15 to 20 minutes a day, you can do it. Cut back 15 to 20 minutes of your TV watching every day. How much time do you spend watching Netflix a day? Just cut out a little bit of that time. Cut back on your time that you spend mindlessly scrolling through social media. We’re all guilty of it. If you’re looking to come up with some more time in your day cutting back on your social media scroll time is really a great place to start.
Eventually, you’re going to fill up this notebook where you’ve been taking notes and you’re going to feel so proud. You’re going to feel so good reading through your notes. I’m constantly reviewing my notes in my notebooks and getting new ideas from them.
Step 2: Strategy
Your marketing needs a game plan. Without a game plan, all this learning can feel overwhelming. Your entire business has to rest on the shoulders of strategy and setting timelines and saying, “Okay, for the next 60 days I’m really going to focus on Instagram. I really like some of these videos that I’ve learned about Instagram and my strategy is going to be I’m going to do four in-feed posts every week, I’m going to do four IG reels a week, and I’m going to do two to three stories a day.” There’s your strategy overview.

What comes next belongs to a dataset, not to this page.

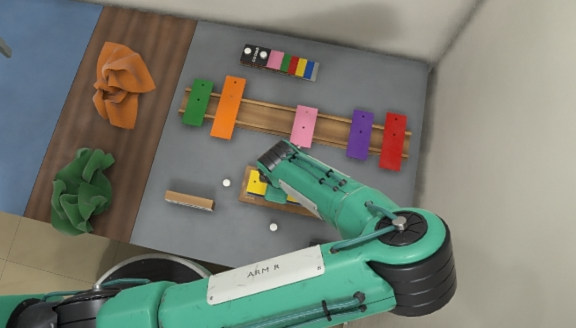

Then you’re going to maybe break down different post types, different themes in your post. I’m going to have a post that’s going to be an inspiration, one that’s going to be educational, one that’s going to be entertaining.
Set a 90 Day Game Plan
So many music schools market on the fly. This step two, strategy, is so crucial. Your strategy could be also be mapped out in your notebook. What I like to do is come up with a 90-day strategy that I’m going to commit to for 90 days, and then I reassess after those 90 days how my strategy is performing.
Step 3: Action
This one of the most difficult steps, and obviously the most important. It’s easy to commit to self-education and take notes. You feel like a student again. If you’re a musician you’re used to being a student. You’re a student of music. Coming up with the strategy requires some brainpower, but you’re still dreaming on paper. But committing to action, the follow-through is always the hard part.
The Fear Factor
Being able to hold yourself accountable is always the hard part. Your ability to act or your inability to act and your tendency to make up excuses for why you’re not acting, are barriers that you place before yourself. When it’s time to act, this is when fear often sets in. What if I’m a failure in my attempts to implement the strategy?
Fear of Success
Some people are fearful, oddly enough, of success. They don’t feel like they deserve it. They want to be successful, but the idea of success creates some sort of internal tension for them. When it’s time to act in your business it’s the equivalent of standing on the edge of the diving board. You know exactly what you’re going to do. You’re going to dive into the water. You know exactly what your plan is. You’ve thought it out in your head. You know how you’re going to bend your body to go into the dive position, but you’re crippled by fear, and the same applies to your business. When it’s time to act many of us are crippled by fear.
If you can overcome that fear if you can jump off that diving board and experience the results of that leap if you can experience success. The success that’s occurring is because you’ve educated yourself, you’ve come up with a strategy and you’re committed to action, you’re committed to taking that leap… Okay, maybe you did a belly flop the first time you tried to dive and it hurt a little bit, but you know what you need to do. You’ve got your plan. You try it again.
If you commit to these three things, self-education, strategy, and action, I guarantee you you will achieve new heights in your music teaching business.